*Question {6.1}*

□ *A* & (*A* → *B*) ⊨ □ *B*, since if *w* ⊩ □ *A* and *w* ⊩ *A* → *B*, then for every *v*, *v* ⊩ *A*, and for every *v*, if *v* ⊩ *A* then *v* ⊩ *B*. Therefore, for every *v*, *v* ⊩ *B*, and hence, *w* ⊩ □ *B*, as we wanted.

□ *A* & (*A* ⊃ *B*) ⊭ □ *B*, for we can have a model with two worlds *w* and *v* where *A* is true at both *w* and *v*, *B* is true at *w* but not at *v*. Therefore, *w* ⊩ □ *A*, and *w* ⊩ *A* ⊃ *B* (since *A* and *B* are both true at *w*) but *w* does not give us □ *B*, as *B* is not true at *v*.

~ □ *A* ⊨ □ ~ □ *A*, since if *w* ⊩ ~ □ *A*, then there is some world *v* where *v* ⊩ ~ *A*. Therefore in any world *x*, *x* ⊩ ~ □ *A*, so *w* ⊩ □ ~ □ *A*, as we wanted.

□( *A* & □ *B*) ⊨ □( *A* & *B*), since if *w* ⊨ □(*A* & □ *B*), it means that at any world *v*, *v* ⊩ *A* & □ *B*, so *v* ⊩ *A*, and since *v* ⊩ □ *B*, at any world *x*, *x* ⊩ *B*. But if *B* is true at any world, and *A* is true at any world, *A* & *B* is true at all worlds too, so *w* ⊩ □ ( *A* & *B*), as desired.

□ *A* & ~ □ *B* ⊨ ~ □ (~ *A* ∨ *B*), since if *w* ⊩ □ *A* &~ □ *B*, then there is some world *v* where *v* ⊩ ~ *B*, and *v* ⊩ *A*. Therefore *v* ⊩ ~(~ *A* ∨ *B*), and hence, *w* ⊩ ~ □(~ *A* ∨ *B*), as desired.

*Question {6.2}*

*w* ⊩ ◇ *A* if and only if for some *v*, *v* ⊩ *A*.

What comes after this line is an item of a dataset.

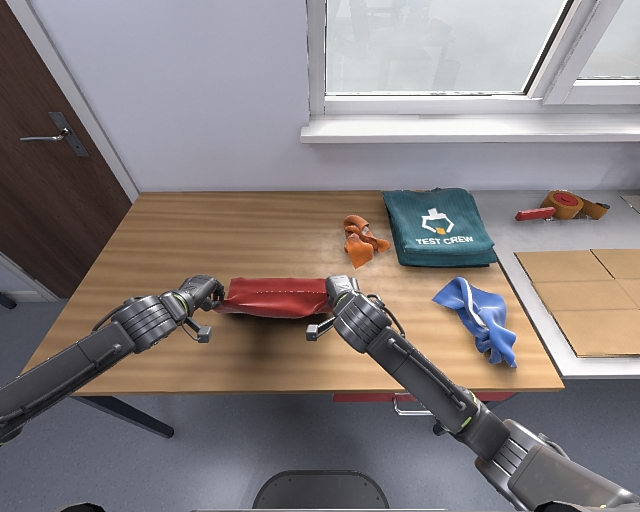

◇ *A* & ◇ *B* ⊭ ◇( *A* & *B*), since we have a model with two worlds, *w* and *v*. At *w*, *A* is true but *B* is false, while at *v*, *B* is true and *A* false. Therefore ◇ *A* is true at both worlds, as is ◇ *B*, but ◇ ( *A* & *B*) is not true, as there is no world where *A* and *B* are both true.

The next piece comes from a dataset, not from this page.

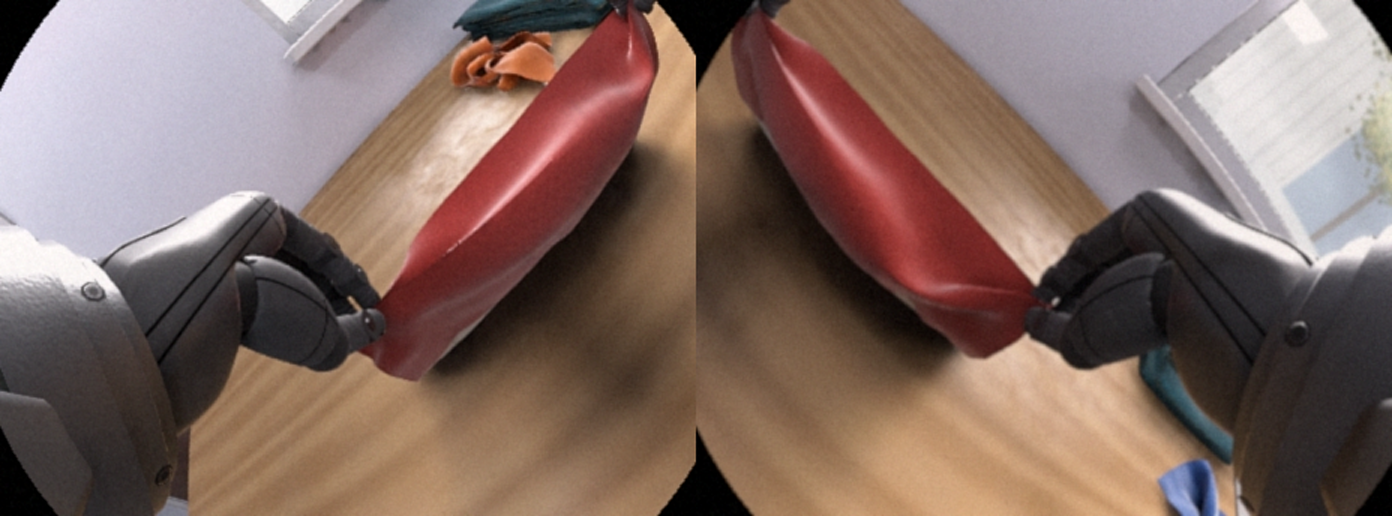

On the other hand, ◇ ( *A* ∨ *B*) ⊨ ◇ *A* ∨ ◇ *B*, since if *w* ⊩ ◇ ( *A* ∨ *B*), then there is a world *v* where *v* ⊩ *A* ∨ *B*, and hence, either *v* ⊩ *A*, or *v* ⊩ *B*. In the first case, *w* ⊩ ◇ *A* (and hence *w* ⊩ ◇ *A* ∨ ◇ *B*) and in the second case *w* ⊩ ◇ *B* (and hence *w* ⊩ ◇ *A* ∨ ◇ *B*). In either case, *w* ⊨ ◇ *A* ∨ ◇ *B*, as desired.

*Questions {6.3}*

Have a simple little situation in which there are four worlds, *a*, *b*, *c* and *d*. In world *a*, *p* and *q* are both true, in world *b*, *p* is true and *q* false, in *c*, *p* is false and *q* true, and in world *d*, *p* and *q* are both false. *r* is true only in world *a*. Therefore the premise (*p* & *q*) → *r* is true in every world. The truth of *p* & *q* means you’re in world *a*, and in that world, *r* is true. The conclusion (*p* → *r*) ∨ (*q* → *r*) is false, since in world *b*, *p* is true but *r* is false (so *p* → *r* is false everywhere), and in world *c*, *q* is true and *r* is false (so *q* → *r* is false everywhere). Therefore, we can have the premise true and the conclusion false. This model has four worlds, one for each possible state of the electrical circuitry. ( *p* & *q*) → *r* is true because in **each** state where *p* & *q* is true, so is *r*. But *p* → *r* fails because in *some* state, *p* is true but *r* false (namely, when switch one is flipped, but switch two is not — in world *b*) and *q* → *r* fails because in *some other* state, *q* is true but *r* is false (in world *c*). If we used the material conditional, you need the *same* state to fail both *p* ⊃ *r* and *q* ⊃ *r*, and this cannot happen if (*p* & *q*) ⊃ *r* is true.